Вирус турбулентности. Сборник рассказов (Амалфеева) - страница 48

В коридоре навстречу попался старенький доктор-пенсионер, поддежуривавший по поводу скромной пенсии:

– Ну что я вам говорил, на коньках кататься будете.


Она улыбнулась. Открывая дверь отделения, вспомнила, как тяжело прижимала пружина. Порожек лифта подставлял железную подножку, а костыль в трясущихся руках все время попадал в бездонный проем, вызывая сжимавшие створки. Как холодно и скользко было добираться по бесконечным коридорам к последней двери.

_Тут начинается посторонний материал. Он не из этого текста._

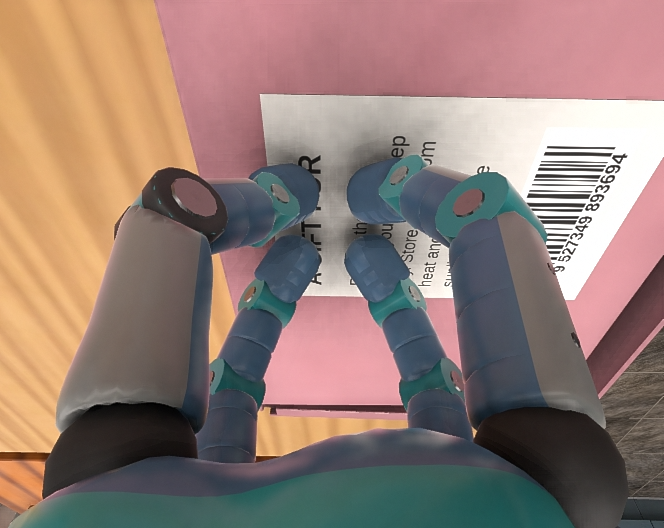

Больше не было смысла открывать глаза, есть, не было смысла ходить. Все рассыпалось, рухнуло обломками выбитого стекла. Нужно было выйти из чумы и морока, разодрать, вырваться, проснуться. И она рванулась. Вдребезги.

Кровь, заполнявшая надеваемые на ногу пакеты, была отравленной кровью, и не было в ней смысла. И не было его в вывороченных наизнанку слоях человечьего мяса. Ни в одном не было. В наклонявшихся лицах, в тащивших руках. Ничего не осталось. И виделось белое-белое. А больше и не было ничего. Ни дороги, ни времени.

Юля улыбнулась, вспомнив, как первый раз оно пришло. Такое странное чувство, что нужно что-то сделать. Прямо сейчас. Необходимо. Сделать самой. И сделать для себя. Абсолютно бессмысленное. Настолько лишенное смыла, что нужно обязательно.


Курить. В пустоте появлялись реальные осязаемые вещи – сигарета, зажигалка. Найти. Сесть. Одеть халат. Руки искали пояс. Трясущиеся пальцы впивались в костыли.

Сколько раз она пыталась это сделать? Выйти. До соседней кровати. До двери. В коридор. Сколько раз падала? Она не могла больше ходить. Но рыжебородый протянул свою пачку и целью стала улица. Площадка. Падение. Лифт. Провал. Провалов было больше. От бесконечности ступеней кружилась голова. Спуститься на костылях по крутым ступеням невозможно. И от невозможности на последней сознание обрывалось.

В тот раз на первом этаже потянуло зимой и ветром. Защипало нос, и подушка оказалась мокрой и соленой. Она считала ступени и шаги, помнила все выбоины на плитках пола и рвущую шершавость штукатурки при падении.

Юля прислонилась лбом к створке уличной двери. Люди шли и шли, а она стояла и стояла. Лбом была открыта эта дверь. И она не упала тогда. Вдохнула замасленные грязные разводы и выдавила.

Шел снег. Он покрывал расцарапанный лоб. Он охлаждал воспаленные веки и тек, и тек по щекам и груди. Таял на губах и мокро размыкал их. Бабочка вздрагивала.


В городе, в котором она жила, не бывает снега. А он шел. Темное небо сыпало и сыпало его в тот вечер.

Абсолютно бессмысленно сыпало снегом той зимой.